How the CARES Act Impacts Charitable Giving
The Coronavirus Aid Relief and Economic Securities Act, also known as the CARES Act, is the third COVID-19 related bill enacted by Congress being preceded by the Coronavirus Preparedness and Response Supplemental Appropriations Act and the Families First Coronavirus Response Act. The CARES Act includes significant tax relief and charitable giving benefits.
What are the Federal income tax deductions for charitable contributions included in the CARES Act?
The CARES Act makes a new charitable deduction available to individual taxpayers that do not itemize their deductions. This new benefit, also referred to as a universal deduction, allows for a charitable deduction of up to $300 per individual. This is an above-the-line contribution that is deducted from the individual taxpayer’s income prior to the calculation of their adjusted gross income. This is the one charitable giving benefit that will extend beyond the 2020 tax year.

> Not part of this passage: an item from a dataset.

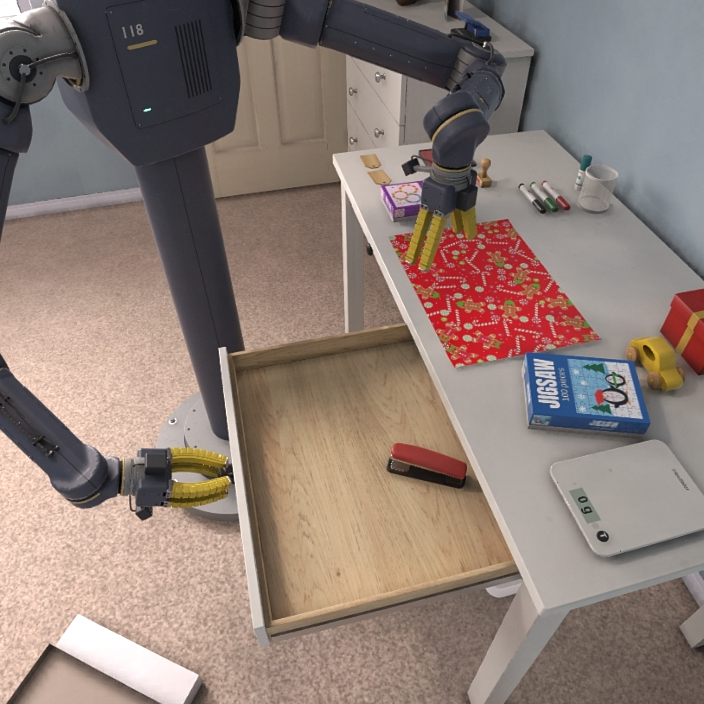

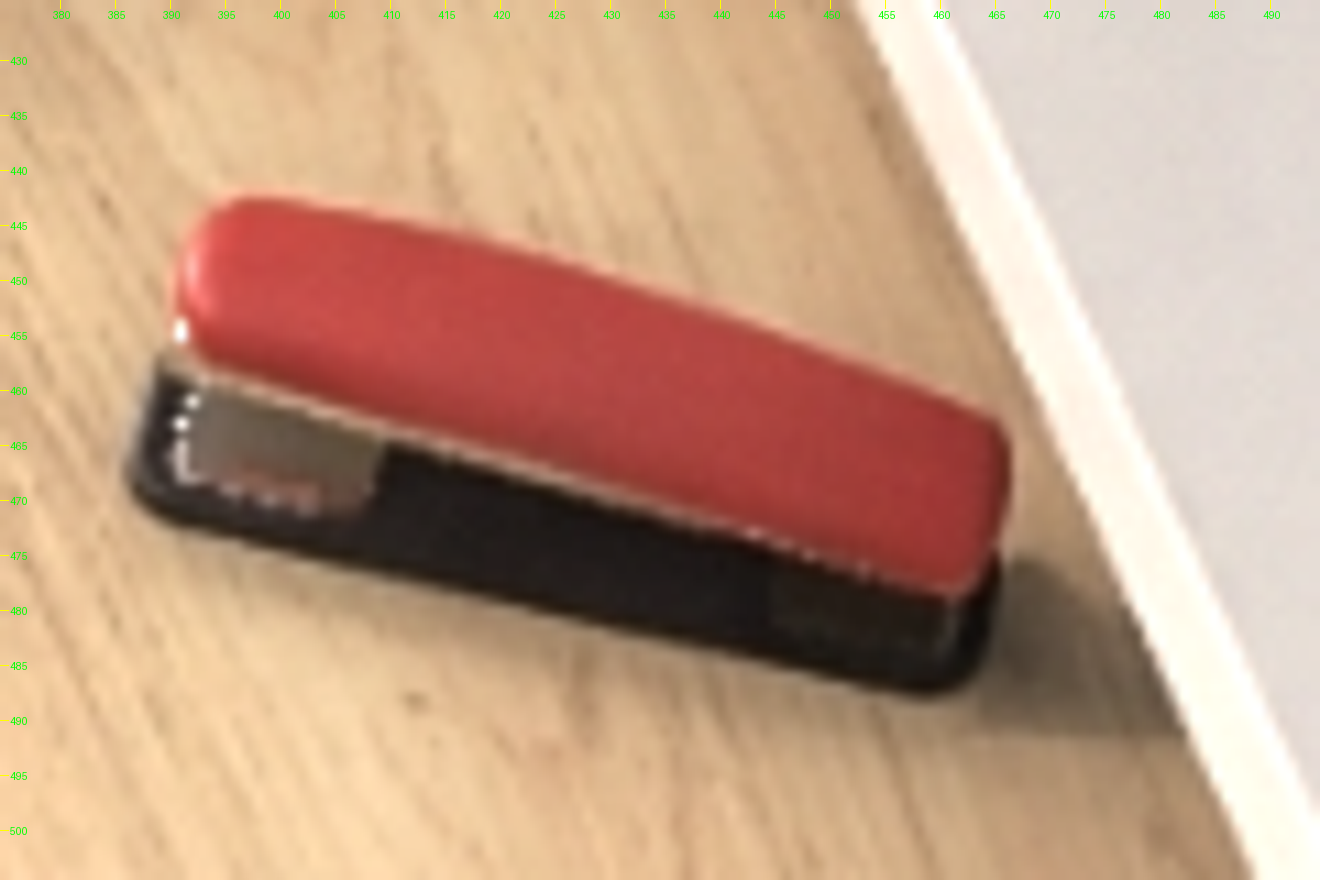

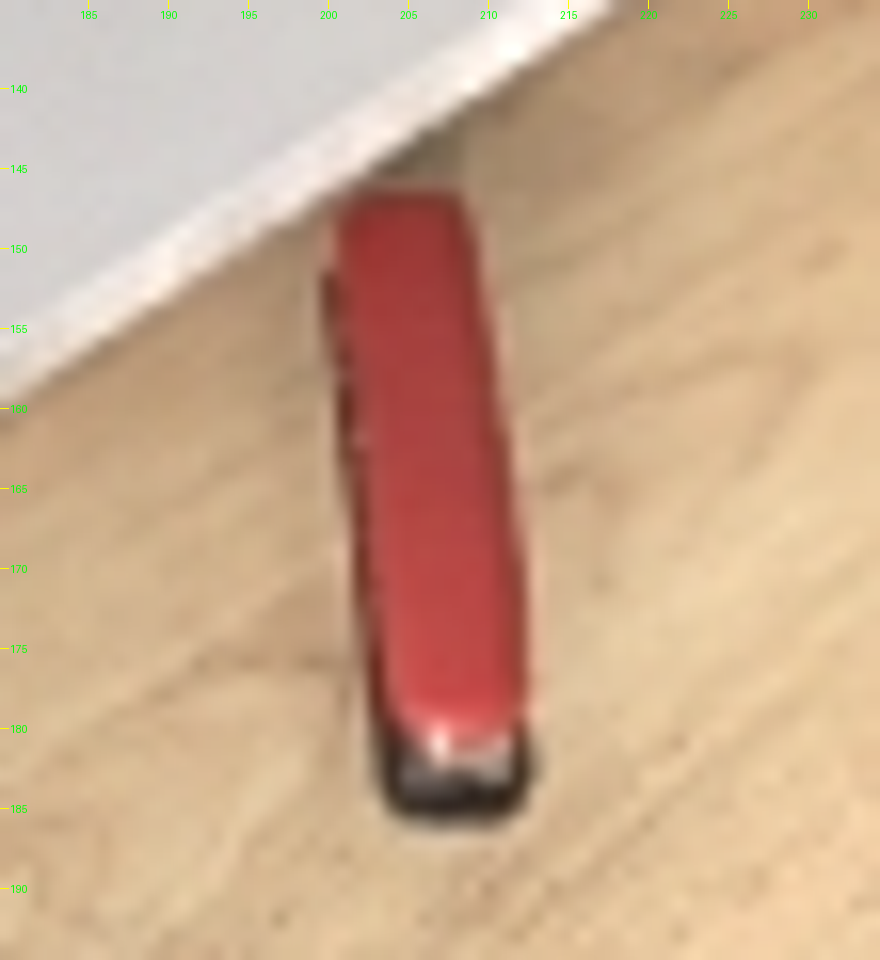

In addition to the new universal deduction, for 2020, the Act provides incentives for both individuals and corporations by increasing the available deductions on qualified charitable contributions to:
- 100% of their adjusted gross income for individual taxpayers who itemize their deductions. Beyond the scope of the CARES Act, the deduction for qualified charitable contributions made by itemizing individual donors is limited to 60% of their adjusted gross income.

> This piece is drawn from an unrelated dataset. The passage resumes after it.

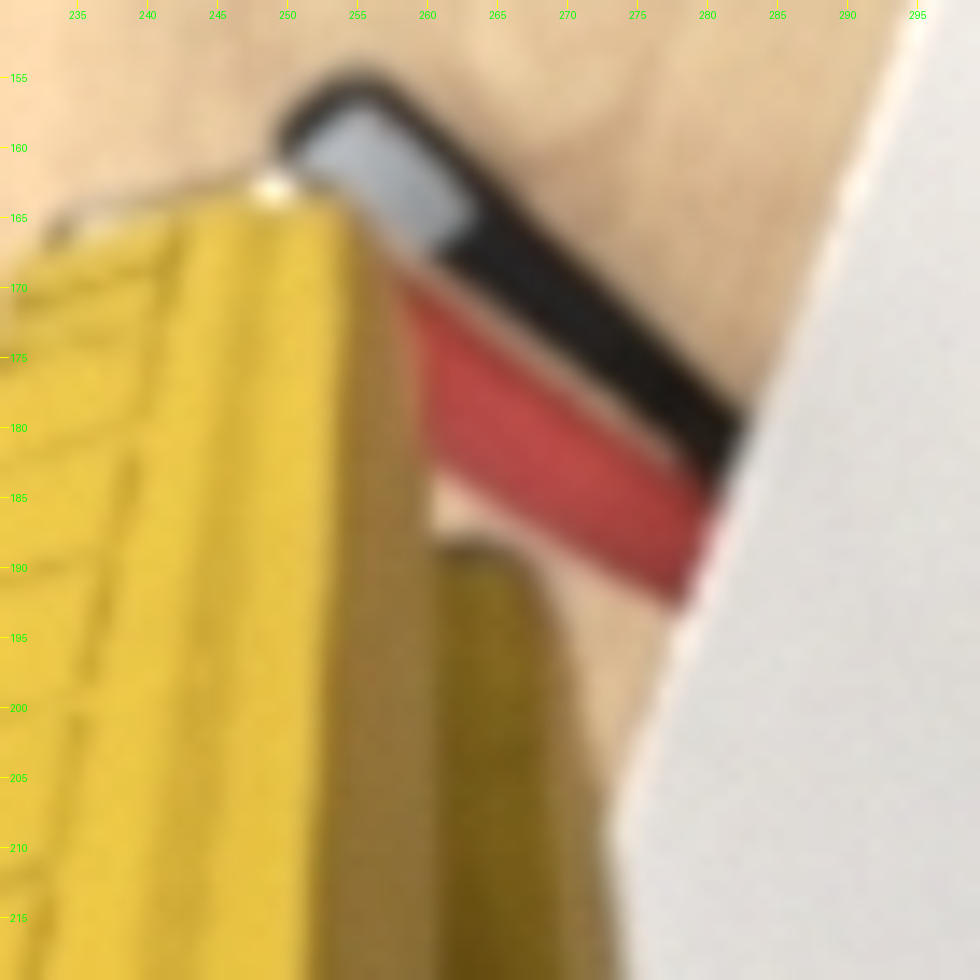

- 25% of taxable income for corporations. Up from the 10% limit which is generally applicable for corporations outside of the CARES Act.
What conditions need to be met to qualify for the enhanced tax benefits?
To trigger these new benefits, both individual and corporate taxpayers have to make a qualified charitable contribution. The increased limits are applicable only to cash donations. Contributions of any kind of property, including marketable securities, real assets or otherwise, do not qualify. To qualify, the cash contributions have to be made, with a few exceptions, to a public charity.
Are charitable contributions to a private foundation considered “qualified contributions” under the CARES Act? How about donations to supporting organizations?
There are certain limited types of private foundations that would qualify, but by and large, family foundations, corporate foundations, and private non-operating foundations would not qualify as a recipient. Supporting organizations under code Section 509(a)(3)—charities that carry out their exempt purposes by supporting other exempt organizations, usually other public charities—are also not eligible recipients of these contributions. This is especially important to note within the context of COVID-19 relief work, as many supporting organizations are affiliated with institutions like hospitals and universities.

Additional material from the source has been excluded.